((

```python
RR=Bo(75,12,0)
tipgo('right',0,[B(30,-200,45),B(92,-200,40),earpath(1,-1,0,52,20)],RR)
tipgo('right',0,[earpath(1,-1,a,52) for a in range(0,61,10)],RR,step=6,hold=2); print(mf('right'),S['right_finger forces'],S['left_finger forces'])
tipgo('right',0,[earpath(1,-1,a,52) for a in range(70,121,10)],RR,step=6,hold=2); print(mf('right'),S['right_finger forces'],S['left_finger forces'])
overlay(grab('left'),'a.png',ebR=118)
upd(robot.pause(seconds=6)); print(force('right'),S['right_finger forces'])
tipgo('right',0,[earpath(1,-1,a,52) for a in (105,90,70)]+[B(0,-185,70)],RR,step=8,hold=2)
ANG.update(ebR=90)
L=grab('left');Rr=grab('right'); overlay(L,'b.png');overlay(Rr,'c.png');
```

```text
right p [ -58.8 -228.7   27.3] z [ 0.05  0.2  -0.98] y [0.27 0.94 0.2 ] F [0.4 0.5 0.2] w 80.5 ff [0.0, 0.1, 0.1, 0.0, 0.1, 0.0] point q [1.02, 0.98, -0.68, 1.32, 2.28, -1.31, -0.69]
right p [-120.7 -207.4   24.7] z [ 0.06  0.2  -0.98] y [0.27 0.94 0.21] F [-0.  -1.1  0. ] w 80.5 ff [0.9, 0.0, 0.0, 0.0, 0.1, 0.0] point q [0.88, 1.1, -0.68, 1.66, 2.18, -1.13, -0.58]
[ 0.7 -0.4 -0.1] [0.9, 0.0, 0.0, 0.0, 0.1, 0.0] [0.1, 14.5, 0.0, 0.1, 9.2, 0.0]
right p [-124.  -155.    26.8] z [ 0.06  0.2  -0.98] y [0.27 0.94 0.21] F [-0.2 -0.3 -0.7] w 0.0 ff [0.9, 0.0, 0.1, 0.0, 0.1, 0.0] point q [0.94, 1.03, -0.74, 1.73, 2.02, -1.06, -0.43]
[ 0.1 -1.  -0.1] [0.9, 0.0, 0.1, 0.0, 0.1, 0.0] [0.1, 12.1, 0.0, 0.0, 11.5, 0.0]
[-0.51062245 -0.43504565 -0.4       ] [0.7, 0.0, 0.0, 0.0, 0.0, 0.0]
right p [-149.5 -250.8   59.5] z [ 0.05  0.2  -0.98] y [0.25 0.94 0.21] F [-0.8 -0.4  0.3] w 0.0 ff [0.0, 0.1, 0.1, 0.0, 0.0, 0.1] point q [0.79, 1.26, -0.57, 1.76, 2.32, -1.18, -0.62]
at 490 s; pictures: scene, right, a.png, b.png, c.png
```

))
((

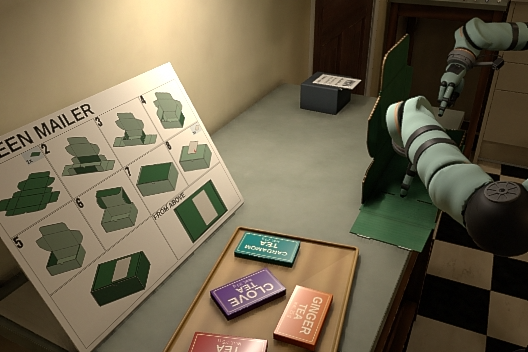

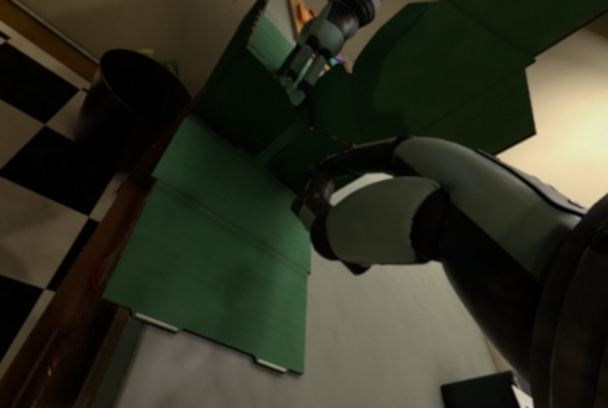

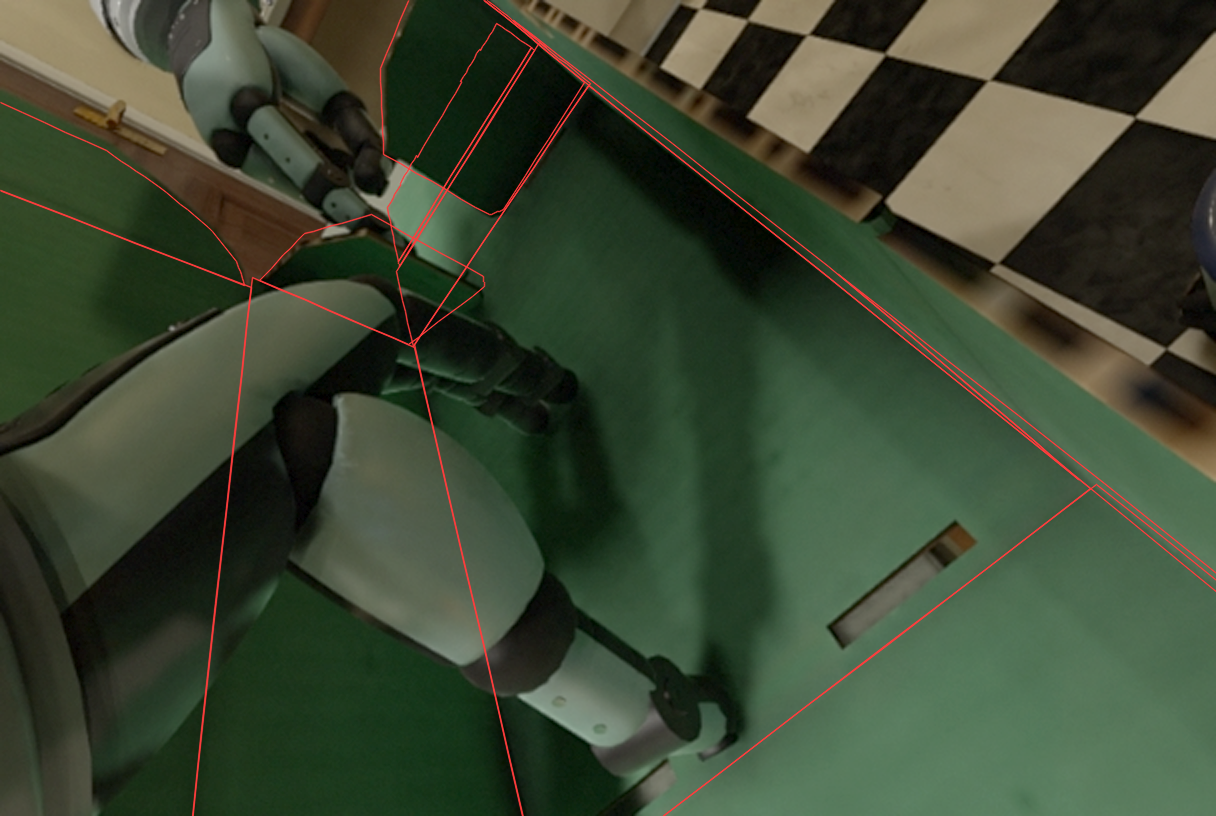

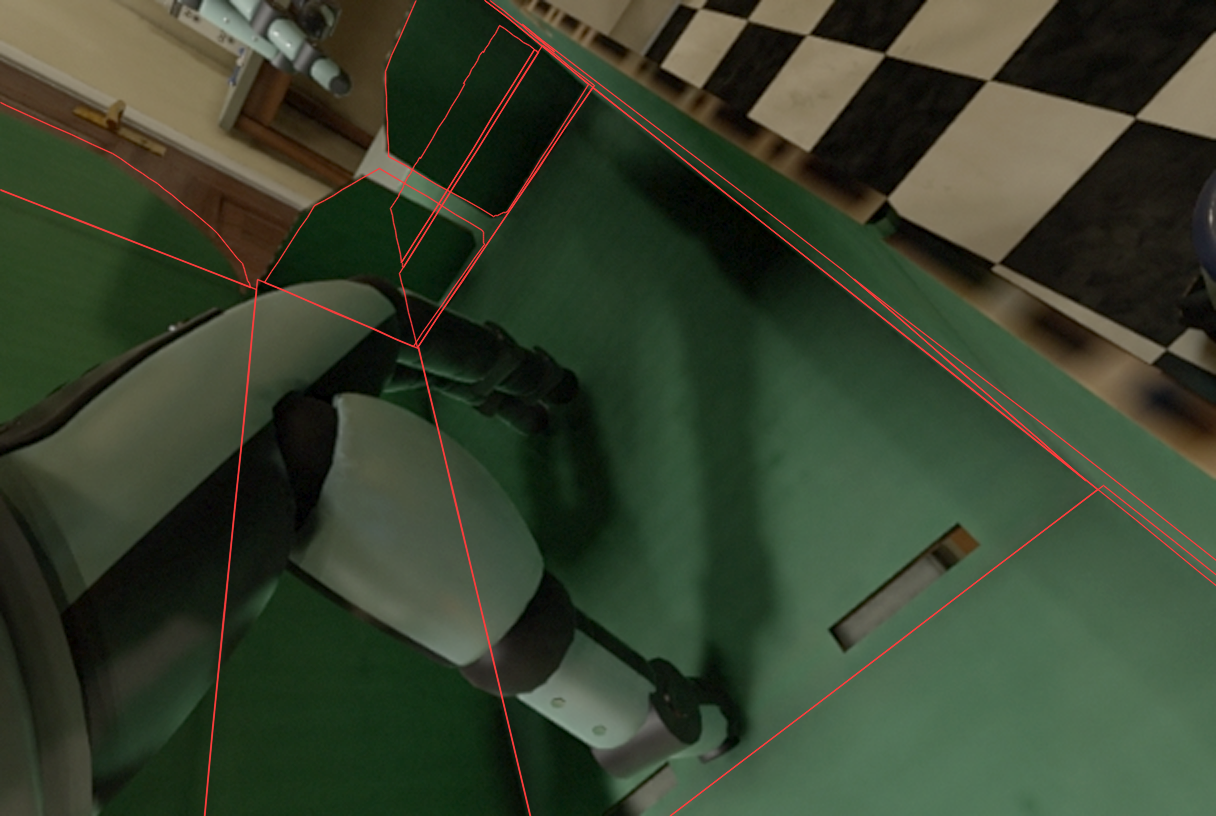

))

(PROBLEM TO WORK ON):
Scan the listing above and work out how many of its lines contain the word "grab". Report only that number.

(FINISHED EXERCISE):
2